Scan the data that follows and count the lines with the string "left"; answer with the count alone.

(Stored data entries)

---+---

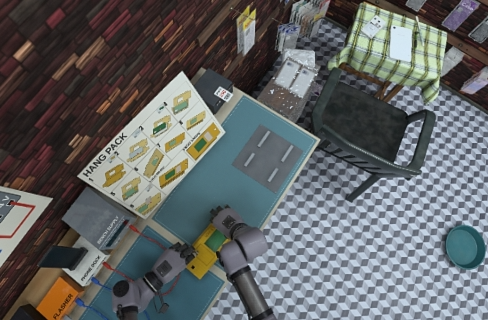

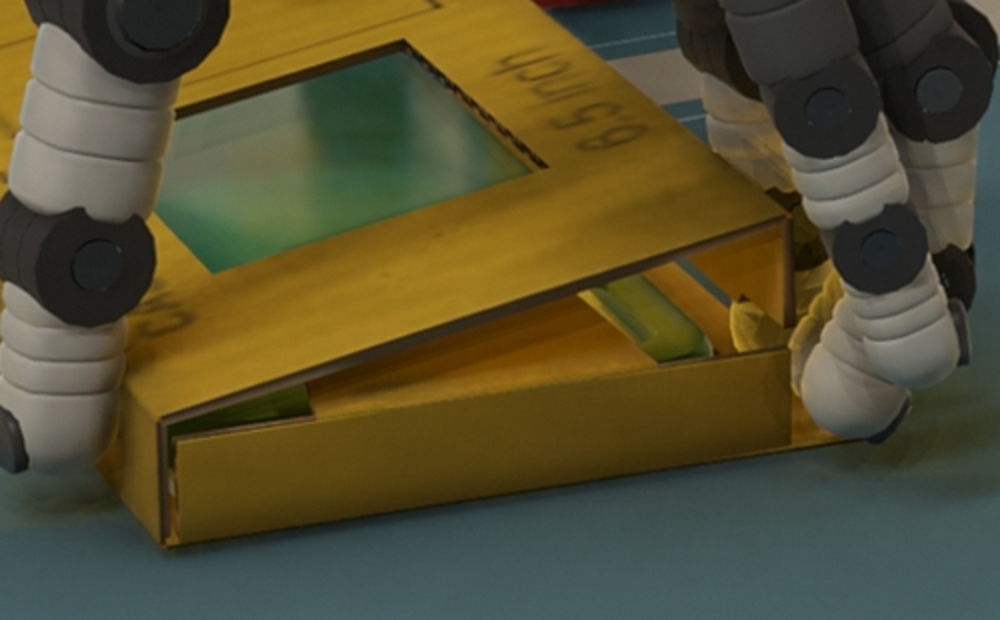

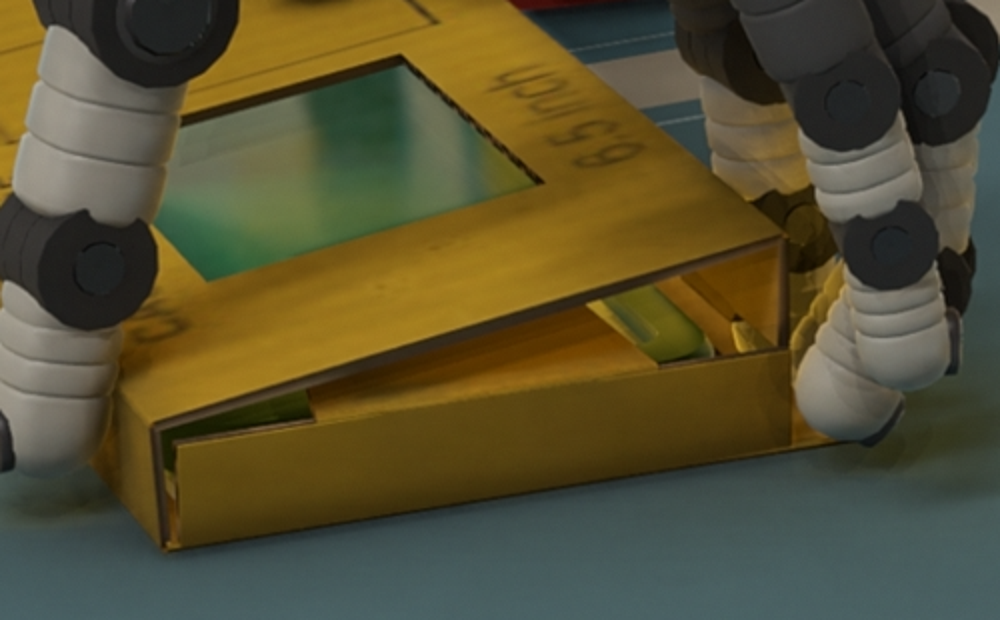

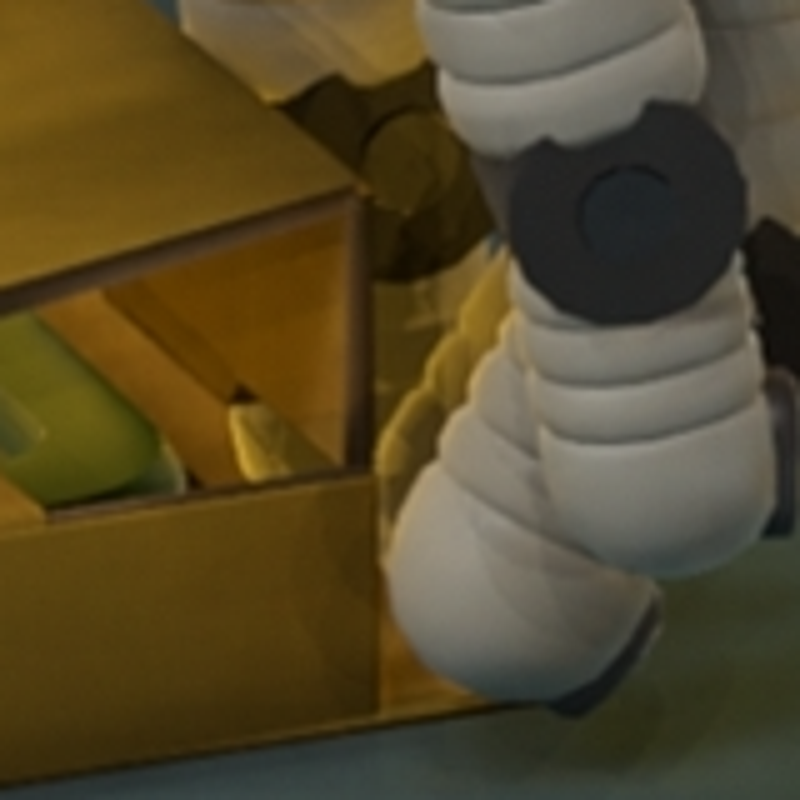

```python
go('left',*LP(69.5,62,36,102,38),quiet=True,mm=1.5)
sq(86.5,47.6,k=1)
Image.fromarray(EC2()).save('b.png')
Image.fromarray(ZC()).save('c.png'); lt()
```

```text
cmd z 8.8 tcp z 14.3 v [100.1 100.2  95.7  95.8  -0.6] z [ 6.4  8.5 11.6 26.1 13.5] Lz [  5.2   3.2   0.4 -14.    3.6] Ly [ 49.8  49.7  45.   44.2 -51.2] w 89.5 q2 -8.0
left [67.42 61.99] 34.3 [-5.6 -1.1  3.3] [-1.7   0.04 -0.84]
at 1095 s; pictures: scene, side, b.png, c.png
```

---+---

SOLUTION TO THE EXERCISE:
2